Many market observers watch one indicator for signs that another will take hold, for example, looking at credit spreads as a signal for equities to advance. More likely, the same metrics will underpin both scenarios; a return to a more normal lending environment and improvement in overall economic and market confidence.
 
 
 
 
 
Where Are We Headed?
 
A result of the Fed’s decision to cut the federal funds target rate to near zero is to make it so unpalatable to hold Treasury debt that investors will begin to look for alternatives to earn a better return. The S&P 500 dividend yield relative to the yield on 10-Year U.S. Treasuries is at historical levels. For the first time in decades, stocks are out-yielding government bonds. (Figure 8.)
 
The break even between the implied inflation rate and the 10-Year U.S. Treasury is attractive on a historical basis. Recognizing this relationship may provide investors with an attractive opportunity, but just like investing in any other sector, investors would be wise not to bet exclusively on either extreme inflationary or deflationary outcome.
 
The stimulus package from Washington, D.C., will likely play a critical role in shoring up economic confidence, if not immediately in the implementation, then in the perception. Estimates of a stimulus bill range from $800 billion to $1 trillion. While the specifics were still unknown as President Barack Obama was sworn in on January 20, the equity markets have already reacted to the President’s support of government spending on infrastructure.
 
More important than the nominal dollar amount of the stimulus package is the distribution of funds. Public sector spending alone, however, may not solve the problem. While infrastructure development is a necessary and worthy objective, the allocation of the stimulus should favor consumers and businesses.
 
There often are limits to how much fiscal policy can do. For example, stimulus measures are usually lagging, there is implementation risk, and much of the infrastructure monies are unlikely to be spent until later in the year or into 2010. The government is limited in how much money it can get into the economy quickly.
 
Since the forces that typically fuel inflation concerns, monetary policy easing, low government bond yields and rising commodity prices are the same forces required to drive the economy forward, should investors be concerned about inflationary influences?

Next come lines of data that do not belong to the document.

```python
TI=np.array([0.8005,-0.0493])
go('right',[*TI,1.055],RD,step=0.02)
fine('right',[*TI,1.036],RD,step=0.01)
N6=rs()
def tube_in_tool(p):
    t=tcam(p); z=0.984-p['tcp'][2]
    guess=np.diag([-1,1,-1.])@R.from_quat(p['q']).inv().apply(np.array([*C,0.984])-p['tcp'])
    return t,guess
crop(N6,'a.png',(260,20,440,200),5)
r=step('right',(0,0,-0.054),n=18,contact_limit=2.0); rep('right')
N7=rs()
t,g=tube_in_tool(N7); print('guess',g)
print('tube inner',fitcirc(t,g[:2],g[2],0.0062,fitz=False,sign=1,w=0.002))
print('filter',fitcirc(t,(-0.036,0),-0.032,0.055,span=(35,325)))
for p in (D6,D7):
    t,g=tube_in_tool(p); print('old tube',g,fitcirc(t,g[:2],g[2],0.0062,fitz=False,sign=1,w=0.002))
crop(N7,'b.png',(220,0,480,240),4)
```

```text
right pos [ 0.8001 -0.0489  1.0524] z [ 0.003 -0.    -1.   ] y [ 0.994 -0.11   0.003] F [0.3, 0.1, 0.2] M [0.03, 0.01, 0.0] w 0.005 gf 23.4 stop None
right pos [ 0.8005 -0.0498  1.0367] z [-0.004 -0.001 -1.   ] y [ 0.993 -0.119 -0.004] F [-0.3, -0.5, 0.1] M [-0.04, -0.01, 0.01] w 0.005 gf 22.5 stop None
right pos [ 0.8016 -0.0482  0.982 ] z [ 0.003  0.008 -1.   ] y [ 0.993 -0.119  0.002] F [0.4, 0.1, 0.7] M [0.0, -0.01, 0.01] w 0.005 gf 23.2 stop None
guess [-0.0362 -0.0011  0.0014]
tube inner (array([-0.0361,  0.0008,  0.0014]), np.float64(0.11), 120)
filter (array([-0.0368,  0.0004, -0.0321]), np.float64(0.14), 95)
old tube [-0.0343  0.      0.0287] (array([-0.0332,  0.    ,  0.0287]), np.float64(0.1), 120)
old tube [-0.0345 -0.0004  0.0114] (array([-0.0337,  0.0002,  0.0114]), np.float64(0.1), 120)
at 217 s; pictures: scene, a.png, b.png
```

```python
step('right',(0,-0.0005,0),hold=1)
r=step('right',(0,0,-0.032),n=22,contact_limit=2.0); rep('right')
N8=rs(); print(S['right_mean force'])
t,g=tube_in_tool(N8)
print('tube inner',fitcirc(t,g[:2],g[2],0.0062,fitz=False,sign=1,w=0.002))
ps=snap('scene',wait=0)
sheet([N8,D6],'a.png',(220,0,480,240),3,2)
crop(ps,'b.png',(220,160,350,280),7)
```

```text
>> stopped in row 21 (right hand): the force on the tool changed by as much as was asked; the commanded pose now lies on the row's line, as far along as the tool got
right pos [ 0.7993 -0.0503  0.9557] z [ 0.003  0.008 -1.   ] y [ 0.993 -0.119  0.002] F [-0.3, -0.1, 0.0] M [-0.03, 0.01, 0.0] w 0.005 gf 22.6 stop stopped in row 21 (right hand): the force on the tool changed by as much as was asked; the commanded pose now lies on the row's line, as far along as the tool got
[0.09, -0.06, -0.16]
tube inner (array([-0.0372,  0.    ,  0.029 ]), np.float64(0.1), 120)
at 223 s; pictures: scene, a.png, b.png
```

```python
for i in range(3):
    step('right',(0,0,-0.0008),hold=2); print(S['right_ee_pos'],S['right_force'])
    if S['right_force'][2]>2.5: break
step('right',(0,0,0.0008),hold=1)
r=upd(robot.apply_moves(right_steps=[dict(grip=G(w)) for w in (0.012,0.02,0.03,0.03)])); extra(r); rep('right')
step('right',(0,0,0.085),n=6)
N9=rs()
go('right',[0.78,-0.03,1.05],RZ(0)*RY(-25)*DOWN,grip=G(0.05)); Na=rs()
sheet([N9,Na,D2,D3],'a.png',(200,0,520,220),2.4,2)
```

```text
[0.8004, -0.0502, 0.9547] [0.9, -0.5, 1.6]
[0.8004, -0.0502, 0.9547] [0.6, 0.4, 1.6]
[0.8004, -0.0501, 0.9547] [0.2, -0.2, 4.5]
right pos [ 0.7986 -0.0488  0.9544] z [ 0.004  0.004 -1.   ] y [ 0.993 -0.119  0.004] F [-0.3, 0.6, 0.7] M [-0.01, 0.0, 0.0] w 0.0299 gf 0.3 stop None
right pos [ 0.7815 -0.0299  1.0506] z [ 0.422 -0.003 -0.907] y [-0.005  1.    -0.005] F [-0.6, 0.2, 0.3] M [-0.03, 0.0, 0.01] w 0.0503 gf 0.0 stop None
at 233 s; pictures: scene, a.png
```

Yes, to a certain degree and in due time. Inflation itself is usually not the challenge, but rather unanticipated inflation that historically hurts portfolios and economic prospects.
 
Over the short term, we believe inflation is unlikely to accelerate beyond the Fed’s targeted comfort range. Will producers already hit by declining sales turn away more customers by increasing prices? Will workers recently laid off demand higher wages should they be fortunate enough to secure new employment? We think not for a while.
 
Current year economic outlooks predictably encompass a wide range of potential outcomes, from depression and deflation to recovery and reflation. The first view implies that lack of credit will prevail leading to further falls in demand ultimately continued strength in government bonds. The recovery view points to the concerted attempt in Washington to reflate the economy, leading eventually and inevitably to inflation. Under this scenario, investors would likely migrate from the low yields and safety of government bonds into riskier assets that provide higher returns in inflationary environments.
 
According to Bloomberg, the general consensus among economic forecasters calls for annualized GDP of 1.2 percent for the third quarter of 2009. If history is any guide, the consensus expectations for the beginning of an economic recovery in the second half of 2009 should provide contrarians with some pause for thought. The more likely scenario is that the economy will muddle in the middle for quite some time.